The suitcase CEO: extended Stay America has its headquarters in Charlotte, but how N.C. can the company be when Jim Donald lives in Washington state?

AuthorCampbell, Spencer
PositionCover story

Eighteen years ago, Jim Donald got his first shot at CEO when he became president and chairman of Pathmark Stores Inc., a 143-supermarket chain with $4.1 billion of annual sales. He had spent most of his career running grocery stores--known for his knack of pinpointing problems in them --so on his first day on the job he visited a few of Pathmark's near its Woodbridge, N.J., headquarters. He started at a Newark location at 1:30 a.m. "Welcome," a sign near the entrance read. "We're glad you're here." The razor-wire fencing said otherwise. Inside, an employee was stocking cereal. Donald, often described as charming and personable, asked how he was doing. "What the eff is it to you?" came the reply.

"It was really messed up," Donald says of Pathmark. Nearly a decade earlier, a $1.8 billion leveraged buyout had thwarted a hostile takeover but left the company with debilitating debt. The novice chief executive faced dwindling market share, neglected stores with leaky roofs and embittered employees. Frank Vitrano, then the chain's vice president and treasurer, recalls the first meeting Donald held. "I think his opening slide was "We're a sick, sick company/" His remedy: grow sales, increase margins, cut costs and get better returns on capital. Nothing revolutionary, Vitrano admits. Donald also launched GREAT --an acronym, but Vitrano can't remember for what--Service, a customer-relations program. "Initially, you'd look at this, and you'd say, 'Is this almost too folksy?' But Jim had a way at continuing to reiterate it and continuing to drive home the message."

During his third month, Donald took his carousel of slides to the company's largest creditors. Three months passed. No help came. So he arranged a breakfast meeting of top vendors, creditors and management at the Newark Hilton. "Good morning," he told the nearly 2,000 people there. "I have bad news today." Pulling on a pair of gloves, he yanked the lid off a box and removed an enormous, dead fish. "We are the salmon swimming upstream in the final days of its life." Competitors, holding in the current, were laughing at Pathmark's upstream struggle. Bankers were bears ready to pounce. "We're that salmon, and we're in the lake, and we're dead. I need your help." He thanked the audience and walked off the stage.

"It was well-received," says Vitrano, who became chief financial officer in 1998 and is now CFO of Camp Hill, Pa.-based Rite Aid Corp. "He just has a way about himself of being able to get the message across. And the fish story was pretty good.

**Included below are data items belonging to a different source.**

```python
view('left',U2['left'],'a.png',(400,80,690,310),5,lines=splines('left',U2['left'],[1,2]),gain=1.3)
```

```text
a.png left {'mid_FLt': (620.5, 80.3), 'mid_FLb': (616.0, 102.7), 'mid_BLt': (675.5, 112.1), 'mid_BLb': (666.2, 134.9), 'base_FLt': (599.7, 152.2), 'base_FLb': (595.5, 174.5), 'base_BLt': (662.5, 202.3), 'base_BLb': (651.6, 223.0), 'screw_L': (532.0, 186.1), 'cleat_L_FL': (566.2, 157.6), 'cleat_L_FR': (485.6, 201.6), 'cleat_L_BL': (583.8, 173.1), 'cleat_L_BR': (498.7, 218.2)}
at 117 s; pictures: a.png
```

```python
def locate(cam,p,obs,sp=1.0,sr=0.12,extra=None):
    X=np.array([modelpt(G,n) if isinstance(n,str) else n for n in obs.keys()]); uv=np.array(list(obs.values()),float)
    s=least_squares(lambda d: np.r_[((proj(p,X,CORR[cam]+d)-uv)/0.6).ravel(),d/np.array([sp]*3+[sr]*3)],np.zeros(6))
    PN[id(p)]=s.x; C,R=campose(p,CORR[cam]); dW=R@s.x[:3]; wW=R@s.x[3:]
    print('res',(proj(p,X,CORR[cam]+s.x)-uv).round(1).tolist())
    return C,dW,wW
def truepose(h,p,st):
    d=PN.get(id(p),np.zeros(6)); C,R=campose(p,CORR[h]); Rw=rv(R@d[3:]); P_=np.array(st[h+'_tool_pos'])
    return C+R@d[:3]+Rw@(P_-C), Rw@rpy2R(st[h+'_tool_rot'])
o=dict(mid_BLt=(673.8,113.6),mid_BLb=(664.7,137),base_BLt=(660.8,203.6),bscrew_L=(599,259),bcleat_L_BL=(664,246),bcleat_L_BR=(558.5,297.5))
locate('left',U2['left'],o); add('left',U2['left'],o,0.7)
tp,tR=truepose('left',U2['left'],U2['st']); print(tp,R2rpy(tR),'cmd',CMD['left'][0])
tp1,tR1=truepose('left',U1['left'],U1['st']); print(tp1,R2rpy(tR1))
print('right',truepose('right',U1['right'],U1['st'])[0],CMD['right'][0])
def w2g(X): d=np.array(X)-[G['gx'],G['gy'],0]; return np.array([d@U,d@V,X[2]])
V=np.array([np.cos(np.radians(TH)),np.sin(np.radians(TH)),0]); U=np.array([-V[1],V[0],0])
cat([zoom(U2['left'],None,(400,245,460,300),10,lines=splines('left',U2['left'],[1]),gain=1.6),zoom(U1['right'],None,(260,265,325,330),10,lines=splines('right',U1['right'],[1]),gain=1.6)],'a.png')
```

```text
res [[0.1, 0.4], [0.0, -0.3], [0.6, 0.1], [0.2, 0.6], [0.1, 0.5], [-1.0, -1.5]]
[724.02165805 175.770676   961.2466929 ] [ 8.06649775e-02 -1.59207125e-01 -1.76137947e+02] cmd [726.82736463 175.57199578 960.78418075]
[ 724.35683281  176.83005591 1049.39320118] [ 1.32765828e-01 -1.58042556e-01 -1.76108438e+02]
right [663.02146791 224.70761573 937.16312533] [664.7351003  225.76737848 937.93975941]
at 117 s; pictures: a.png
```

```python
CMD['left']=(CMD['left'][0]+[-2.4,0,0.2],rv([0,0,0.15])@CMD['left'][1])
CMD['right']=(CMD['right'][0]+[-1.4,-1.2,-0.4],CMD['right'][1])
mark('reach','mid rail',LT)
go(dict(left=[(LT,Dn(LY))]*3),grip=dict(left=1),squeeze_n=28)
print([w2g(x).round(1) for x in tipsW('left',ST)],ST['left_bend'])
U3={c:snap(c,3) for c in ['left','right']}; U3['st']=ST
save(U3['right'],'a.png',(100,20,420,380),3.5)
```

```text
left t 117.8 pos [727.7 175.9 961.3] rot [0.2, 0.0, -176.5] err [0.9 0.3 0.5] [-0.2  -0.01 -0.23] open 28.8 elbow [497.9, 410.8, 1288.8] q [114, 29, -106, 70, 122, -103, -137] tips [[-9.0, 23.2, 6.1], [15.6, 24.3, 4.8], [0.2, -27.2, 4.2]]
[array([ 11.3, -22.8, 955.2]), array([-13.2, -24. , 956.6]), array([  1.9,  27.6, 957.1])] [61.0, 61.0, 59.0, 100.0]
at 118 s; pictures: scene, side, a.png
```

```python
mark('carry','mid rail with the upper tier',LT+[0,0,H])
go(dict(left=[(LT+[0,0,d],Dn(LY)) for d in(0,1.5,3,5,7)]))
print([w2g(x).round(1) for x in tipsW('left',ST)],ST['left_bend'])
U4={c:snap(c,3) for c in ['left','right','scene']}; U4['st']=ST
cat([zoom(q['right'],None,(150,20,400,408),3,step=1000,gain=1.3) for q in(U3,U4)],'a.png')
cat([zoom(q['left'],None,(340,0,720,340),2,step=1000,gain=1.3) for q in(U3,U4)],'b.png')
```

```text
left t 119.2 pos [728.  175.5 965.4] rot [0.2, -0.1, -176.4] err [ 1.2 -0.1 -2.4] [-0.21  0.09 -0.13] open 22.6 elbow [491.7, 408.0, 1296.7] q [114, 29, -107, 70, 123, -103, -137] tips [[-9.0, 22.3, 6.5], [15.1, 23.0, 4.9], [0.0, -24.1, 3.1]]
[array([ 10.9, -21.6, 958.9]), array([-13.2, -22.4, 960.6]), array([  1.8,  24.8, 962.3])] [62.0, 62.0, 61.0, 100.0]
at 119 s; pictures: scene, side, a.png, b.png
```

From an investor's standpoint, from a banker's standpoint, they're looking for what's new, what's going to change, what's exciting, what's creative, and clearly they saw that in Jim."

Donald told the tale to Elon University students shortly after becoming CEO of Charlotte-based Extended Stay America Inc. in 2012. His point was that every leader needs a "fish story" to communicate his vision. The title of the lecture was "Take the Job No One Wants," a fair summation of his career. Even before Pathmark, companies summoned him when sales slumped and morale plunged, and his energy and ability to connect with every rung of the corporate ladder earned him a reputation as a first-rate fixer. "There are certain traits you need to have in order to be a successful turnaround guy," Vitrano says. "And I think Jim has a lot of those traits." The problem came when he took a job every exec--well, many of them--wanted. In 2005, he became president and CEO of Seattle-based Starbucks Corp. He was fired almost three years later, after the stock plummeted. He declined to be interviewed for this story but told Fortune magazine in 2008: "First phone call was to my mom. Probably the toughest day I've ever faced, ever. Ever, ever, ever!"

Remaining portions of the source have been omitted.